New Original vs. Refurbished: Why It Matters

“New Original (New Surplus)” means this HONEYWELL CC-PLAIH51 was built by Honeywell, never installed, and never repaired. The input circuits are fresh. The internal A/D converter hasn’t drifted. The terminal block pins are straight.

Refurbished analog input modules are risky. The input conditioning circuits are sensitive. A refurb module might have been in a plant where it got hit by lightning—it still works, but the linearity is off. I’ve seen a refurb module that passed a 4 mA and 20 mA test but was 0.2 mA off at 12 mA. The loop was unstable. The plant chased it for a week.

What we provide:

  • Traceable serial number (matches Honeywell production records)
  • 8‑channel linearity test (4, 8, 12, 16, 20 mA)
  • 1‑hour soak test at 20 mA
  • Loop power verification
  • Open circuit detection test
  • Original anti‑static bag (if available) or fresh bag with QC seal
  • 12‑month warranty

Pricing context:
Our price sits above the cheapest used listings. It’s also below what a new module would cost if Honeywell still made them. You’re paying for the test, the warranty, and the certainty that the analog reading isn’t going to drift.

 

Performance Benchmarks & Test Results

All tests performed on C Series test rack, 25 °C ambient.

Test Condition Result
Accuracy 4 mA 4.00 ±0.01 mA
Accuracy 12 mA 12.00 ±0.01 mA
Accuracy 20 mA 20.00 ±0.01 mA
Linearity 4–20 mA sweep ±0.02% of span
Channel isolation 20 mA on ch1, measure ch2 <0.001 mA
Loop power Open circuit 24.1 V
Update rate All 8 channels 165 ms
Soak drift 1 hour at 20 mA 0.002 mA
Power consumption 24 V field supply 150 mA typical

Thermal performance note:
At 60 °C ambient, the accuracy drifts to about ±0.1%. Still within spec. The biggest issue at high temp is the A/D reference—it can drift. Let the module warm up for 30 minutes before you trust critical readings.
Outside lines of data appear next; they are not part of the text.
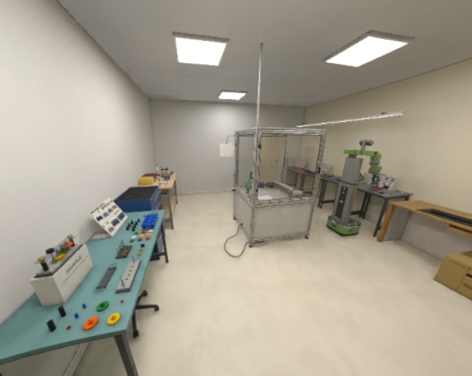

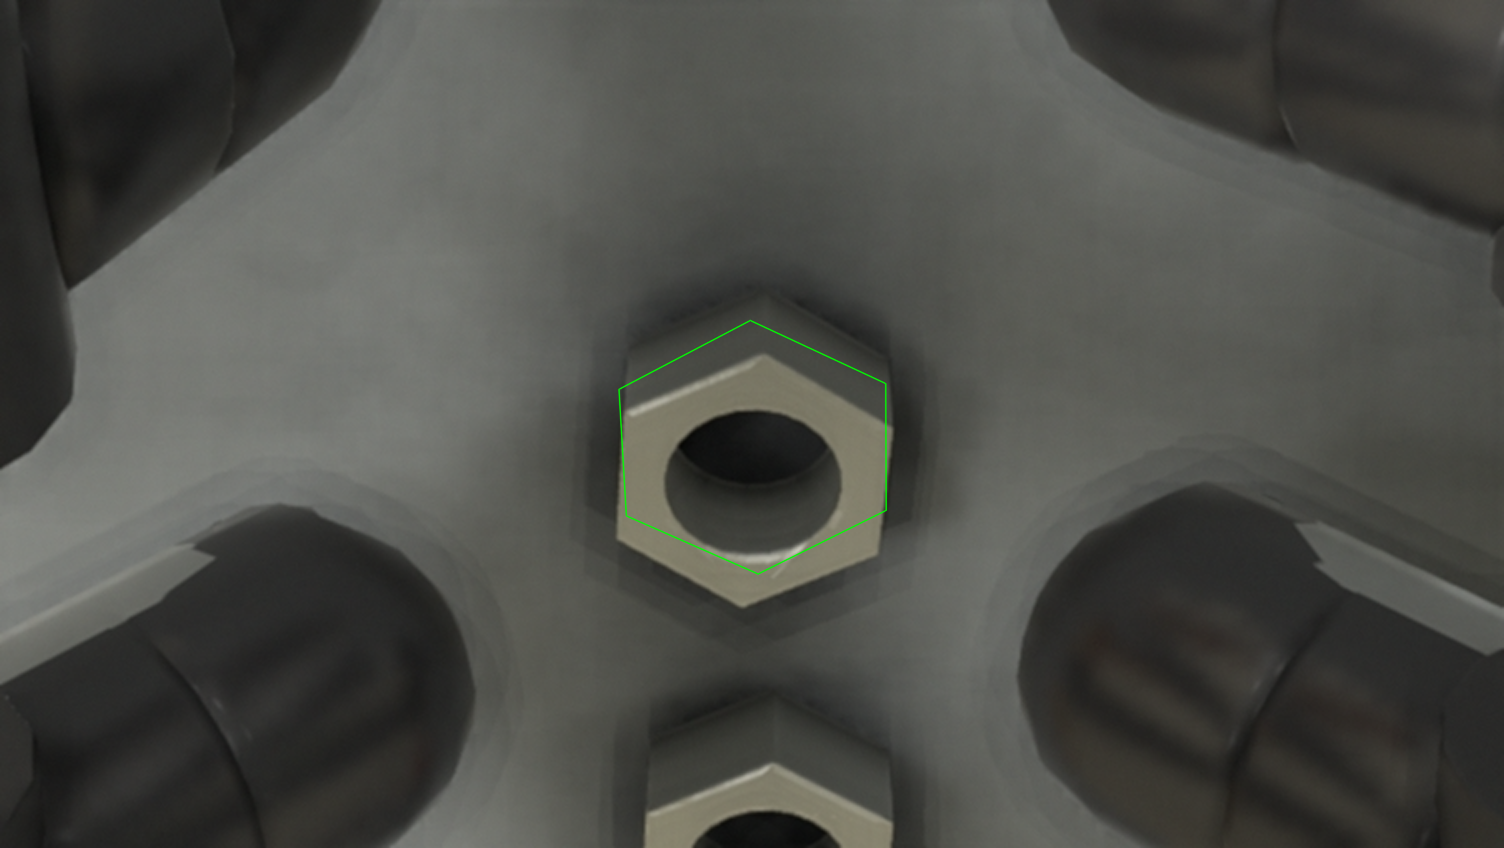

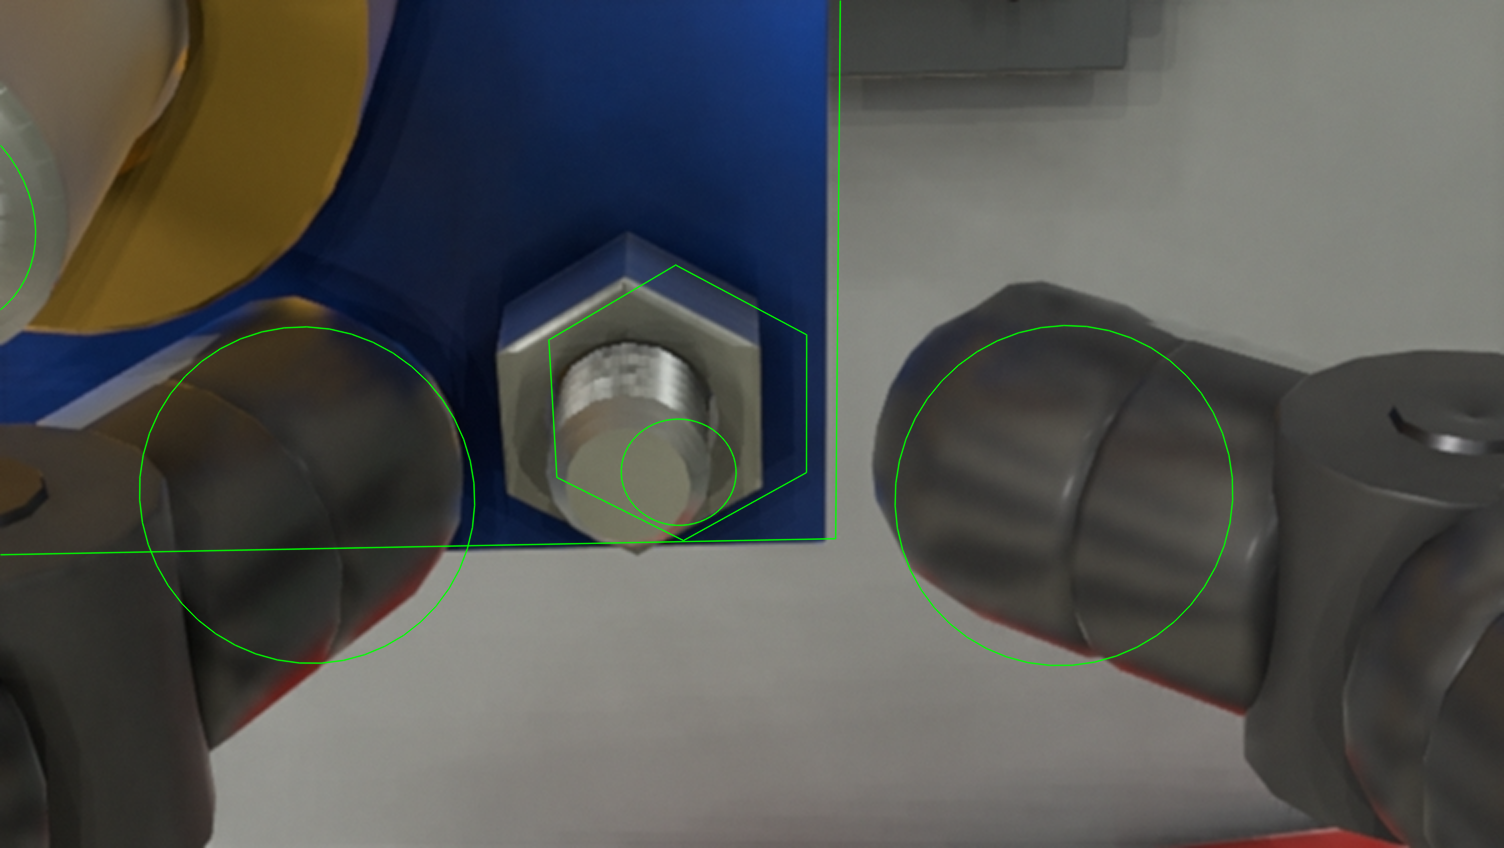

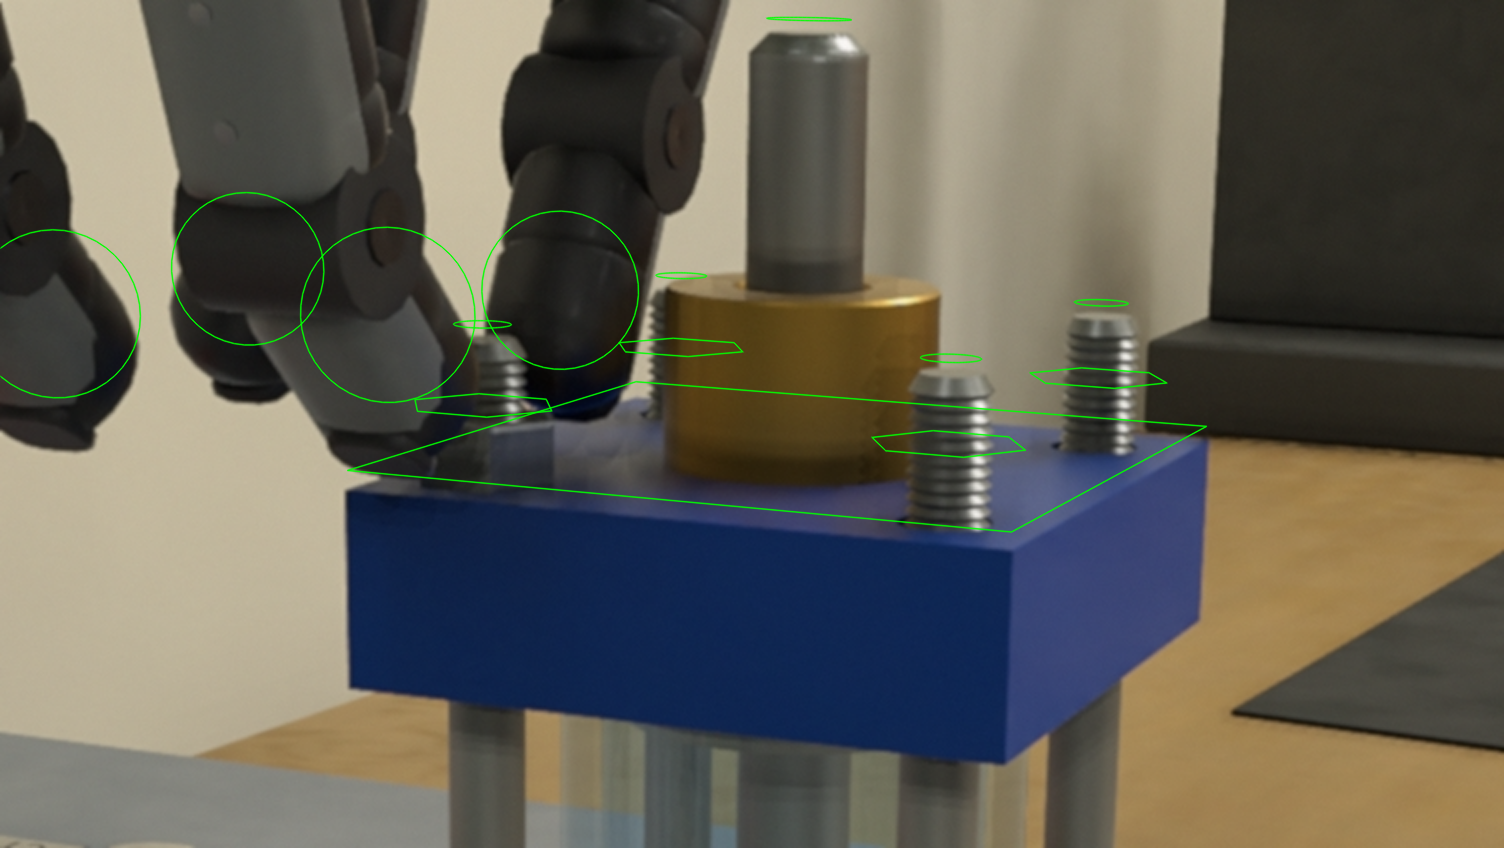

One more thing from the field:
The CC-PLAIH51 has a small test point on the front edge—TP1. It’s the 5 V reference for the A/D converter. If you’re seeing drift across all channels, probe TP1. Should be 5.0 ±0.05 V. If it’s off, the whole module is drifting. Swap it. I’ve seen a plant chase a process issue for weeks before someone checked the reference. The module was soft. The process was fine.